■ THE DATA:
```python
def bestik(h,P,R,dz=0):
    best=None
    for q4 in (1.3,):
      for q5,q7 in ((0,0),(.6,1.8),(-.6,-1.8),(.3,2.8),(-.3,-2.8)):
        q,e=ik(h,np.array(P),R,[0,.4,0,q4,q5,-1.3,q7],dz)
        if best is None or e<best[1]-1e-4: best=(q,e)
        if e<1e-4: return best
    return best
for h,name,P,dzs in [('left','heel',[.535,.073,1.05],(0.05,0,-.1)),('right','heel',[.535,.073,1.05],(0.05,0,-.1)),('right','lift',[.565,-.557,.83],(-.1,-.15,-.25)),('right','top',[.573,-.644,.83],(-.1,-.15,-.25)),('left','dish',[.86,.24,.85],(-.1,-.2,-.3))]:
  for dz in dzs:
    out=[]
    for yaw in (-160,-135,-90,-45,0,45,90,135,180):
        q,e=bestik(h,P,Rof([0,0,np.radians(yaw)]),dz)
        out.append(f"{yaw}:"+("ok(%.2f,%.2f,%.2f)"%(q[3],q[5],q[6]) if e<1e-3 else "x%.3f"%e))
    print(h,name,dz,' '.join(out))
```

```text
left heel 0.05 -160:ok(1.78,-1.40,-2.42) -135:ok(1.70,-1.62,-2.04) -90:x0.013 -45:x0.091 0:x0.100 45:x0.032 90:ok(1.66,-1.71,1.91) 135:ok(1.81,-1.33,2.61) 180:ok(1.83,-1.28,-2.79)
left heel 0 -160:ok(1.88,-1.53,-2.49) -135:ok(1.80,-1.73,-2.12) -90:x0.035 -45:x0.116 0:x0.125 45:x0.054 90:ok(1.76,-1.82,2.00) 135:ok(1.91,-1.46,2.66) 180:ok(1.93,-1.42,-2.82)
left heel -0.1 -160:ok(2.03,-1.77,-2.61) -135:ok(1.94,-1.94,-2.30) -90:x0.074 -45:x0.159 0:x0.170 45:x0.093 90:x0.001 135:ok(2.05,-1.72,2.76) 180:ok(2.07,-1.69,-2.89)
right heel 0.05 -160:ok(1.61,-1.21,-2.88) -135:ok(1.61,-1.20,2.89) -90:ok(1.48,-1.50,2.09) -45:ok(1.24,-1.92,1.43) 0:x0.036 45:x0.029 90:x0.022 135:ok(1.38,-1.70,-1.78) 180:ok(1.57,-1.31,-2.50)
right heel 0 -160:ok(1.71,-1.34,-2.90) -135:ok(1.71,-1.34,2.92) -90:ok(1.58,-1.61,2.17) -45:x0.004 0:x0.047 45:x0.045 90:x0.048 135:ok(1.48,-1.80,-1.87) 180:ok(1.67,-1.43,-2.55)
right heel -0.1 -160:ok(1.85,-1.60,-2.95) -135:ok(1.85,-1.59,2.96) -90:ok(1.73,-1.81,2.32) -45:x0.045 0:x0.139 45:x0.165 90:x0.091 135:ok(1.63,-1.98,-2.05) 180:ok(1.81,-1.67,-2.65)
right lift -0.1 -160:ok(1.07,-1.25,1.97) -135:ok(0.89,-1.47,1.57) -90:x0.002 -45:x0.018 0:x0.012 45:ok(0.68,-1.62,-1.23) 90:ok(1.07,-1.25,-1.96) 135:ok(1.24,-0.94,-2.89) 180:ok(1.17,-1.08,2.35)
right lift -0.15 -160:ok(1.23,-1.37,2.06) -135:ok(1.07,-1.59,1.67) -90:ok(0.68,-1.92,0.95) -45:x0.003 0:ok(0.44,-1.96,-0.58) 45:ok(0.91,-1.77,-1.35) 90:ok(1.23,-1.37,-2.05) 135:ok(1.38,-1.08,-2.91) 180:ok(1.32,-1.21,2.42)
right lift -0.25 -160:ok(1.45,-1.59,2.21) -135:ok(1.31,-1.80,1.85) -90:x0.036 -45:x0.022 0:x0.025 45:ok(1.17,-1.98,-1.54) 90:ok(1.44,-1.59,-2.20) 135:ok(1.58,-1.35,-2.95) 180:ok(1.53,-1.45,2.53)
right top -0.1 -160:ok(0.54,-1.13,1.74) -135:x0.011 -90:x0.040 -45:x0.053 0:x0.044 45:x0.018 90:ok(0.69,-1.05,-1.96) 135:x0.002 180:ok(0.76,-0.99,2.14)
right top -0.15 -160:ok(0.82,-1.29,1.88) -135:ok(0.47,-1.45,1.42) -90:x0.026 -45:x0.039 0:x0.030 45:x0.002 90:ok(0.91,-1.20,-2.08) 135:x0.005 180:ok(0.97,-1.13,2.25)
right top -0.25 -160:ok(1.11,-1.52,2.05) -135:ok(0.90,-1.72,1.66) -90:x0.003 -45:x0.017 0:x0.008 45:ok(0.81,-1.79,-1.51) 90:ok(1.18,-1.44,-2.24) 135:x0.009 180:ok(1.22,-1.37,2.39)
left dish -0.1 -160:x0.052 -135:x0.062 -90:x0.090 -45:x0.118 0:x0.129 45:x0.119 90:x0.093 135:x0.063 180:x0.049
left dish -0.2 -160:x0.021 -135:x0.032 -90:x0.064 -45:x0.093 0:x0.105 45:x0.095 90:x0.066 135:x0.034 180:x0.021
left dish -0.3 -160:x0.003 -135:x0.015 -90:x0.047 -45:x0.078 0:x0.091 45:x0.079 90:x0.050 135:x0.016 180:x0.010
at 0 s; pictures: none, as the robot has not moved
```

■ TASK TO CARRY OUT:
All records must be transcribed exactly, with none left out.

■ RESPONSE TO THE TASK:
```python
def bestik(h,P,R,dz=0):
    best=None
    for q4 in (1.3,):
      for q5,q7 in ((0,0),(.6,1.8),(-.6,-1.8),(.3,2.8),(-.3,-2.8)):
        q,e=ik(h,np.array(P),R,[0,.4,0,q4,q5,-1.3,q7],dz)
        if best is None or e<best[1]-1e-4: best=(q,e)
        if e<1e-4: return best
    return best
for h,name,P,dzs in [('left','heel',[.535,.073,1.05],(0.05,0,-.1)),('right','heel',[.535,.073,1.05],(0.05,0,-.1)),('right','lift',[.565,-.557,.83],(-.1,-.15,-.25)),('right','top',[.573,-.644,.83],(-.1,-.15,-.25)),('left','dish',[.86,.24,.85],(-.1,-.2,-.3))]:
  for dz in dzs:
    out=[]
    for yaw in (-160,-135,-90,-45,0,45,90,135,180):
        q,e=bestik(h,P,Rof([0,0,np.radians(yaw)]),dz)
        out.append(f"{yaw}:"+("ok(%.2f,%.2f,%.2f)"%(q[3],q[5],q[6]) if e<1e-3 else "x%.3f"%e))
    print(h,name,dz,' '.join(out))
```

```text
left heel 0.05 -160:ok(1.78,-1.40,-2.42) -135:ok(1.70,-1.62,-2.04) -90:x0.013 -45:x0.091 0:x0.100 45:x0.032 90:ok(1.66,-1.71,1.91) 135:ok(1.81,-1.33,2.61) 180:ok(1.83,-1.28,-2.79)
left heel 0 -160:ok(1.88,-1.53,-2.49) -135:ok(1.80,-1.73,-2.12) -90:x0.035 -45:x0.116 0:x0.125 45:x0.054 90:ok(1.76,-1.82,2.00) 135:ok(1.91,-1.46,2.66) 180:ok(1.93,-1.42,-2.82)
left heel -0.1 -160:ok(2.03,-1.77,-2.61) -135:ok(1.94,-1.94,-2.30) -90:x0.074 -45:x0.159 0:x0.170 45:x0.093 90:x0.001 135:ok(2.05,-1.72,2.76) 180:ok(2.07,-1.69,-2.89)
right heel 0.05 -160:ok(1.61,-1.21,-2.88) -135:ok(1.61,-1.20,2.89) -90:ok(1.48,-1.50,2.09) -45:ok(1.24,-1.92,1.43) 0:x0.036 45:x0.029 90:x0.022 135:ok(1.38,-1.70,-1.78) 180:ok(1.57,-1.31,-2.50)
right heel 0 -160:ok(1.71,-1.34,-2.90) -135:ok(1.71,-1.34,2.92) -90:ok(1.58,-1.61,2.17) -45:x0.004 0:x0.047 45:x0.045 90:x0.048 135:ok(1.48,-1.80,-1.87) 180:ok(1.67,-1.43,-2.55)
right heel -0.1 -160:ok(1.85,-1.60,-2.95) -135:ok(1.85,-1.59,2.96) -90:ok(1.73,-1.81,2.32) -45:x0.045 0:x0.139 45:x0.165 90:x0.091 135:ok(1.63,-1.98,-2.05) 180:ok(1.81,-1.67,-2.65)
right lift -0.1 -160:ok(1.07,-1.25,1.97) -135:ok(0.89,-1.47,1.57) -90:x0.002 -45:x0.018 0:x0.012 45:ok(0.68,-1.62,-1.23) 90:ok(1.07,-1.25,-1.96) 135:ok(1.24,-0.94,-2.89) 180:ok(1.17,-1.08,2.35)
right lift -0.15 -160:ok(1.23,-1.37,2.06) -135:ok(1.07,-1.59,1.67) -90:ok(0.68,-1.92,0.95) -45:x0.003 0:ok(0.44,-1.96,-0.58) 45:ok(0.91,-1.77,-1.35) 90:ok(1.23,-1.37,-2.05) 135:ok(1.38,-1.08,-2.91) 180:ok(1.32,-1.21,2.42)
right lift -0.25 -160:ok(1.45,-1.59,2.21) -135:ok(1.31,-1.80,1.85) -90:x0.036 -45:x0.022 0:x0.025 45:ok(1.17,-1.98,-1.54) 90:ok(1.44,-1.59,-2.20) 135:ok(1.58,-1.35,-2.95) 180:ok(1.53,-1.45,2.53)
right top -0.1 -160:ok(0.54,-1.13,1.74) -135:x0.011 -90:x0.040 -45:x0.053 0:x0.044 45:x0.018 90:ok(0.69,-1.05,-1.96) 135:x0.002 180:ok(0.76,-0.99,2.14)
right top -0.15 -160:ok(0.82,-1.29,1.88) -135:ok(0.47,-1.45,1.42) -90:x0.026 -45:x0.039 0:x0.030 45:x0.002 90:ok(0.91,-1.20,-2.08) 135:x0.005 180:ok(0.97,-1.13,2.25)
right top -0.25 -160:ok(1.11,-1.52,2.05) -135:ok(0.90,-1.72,1.66) -90:x0.003 -45:x0.017 0:x0.008 45:ok(0.81,-1.79,-1.51) 90:ok(1.18,-1.44,-2.24) 135:x0.009 180:ok(1.22,-1.37,2.39)
left dish -0.1 -160:x0.052 -135:x0.062 -90:x0.090 -45:x0.118 0:x0.129 45:x0.119 90:x0.093 135:x0.063 180:x0.049
left dish -0.2 -160:x0.021 -135:x0.032 -90:x0.064 -45:x0.093 0:x0.105 45:x0.095 90:x0.066 135:x0.034 180:x0.021
left dish -0.3 -160:x0.003 -135:x0.015 -90:x0.047 -45:x0.078 0:x0.091 45:x0.079 90:x0.050 135:x0.016 180:x0.010
at 0 s; pictures: none, as the robot has not moved
```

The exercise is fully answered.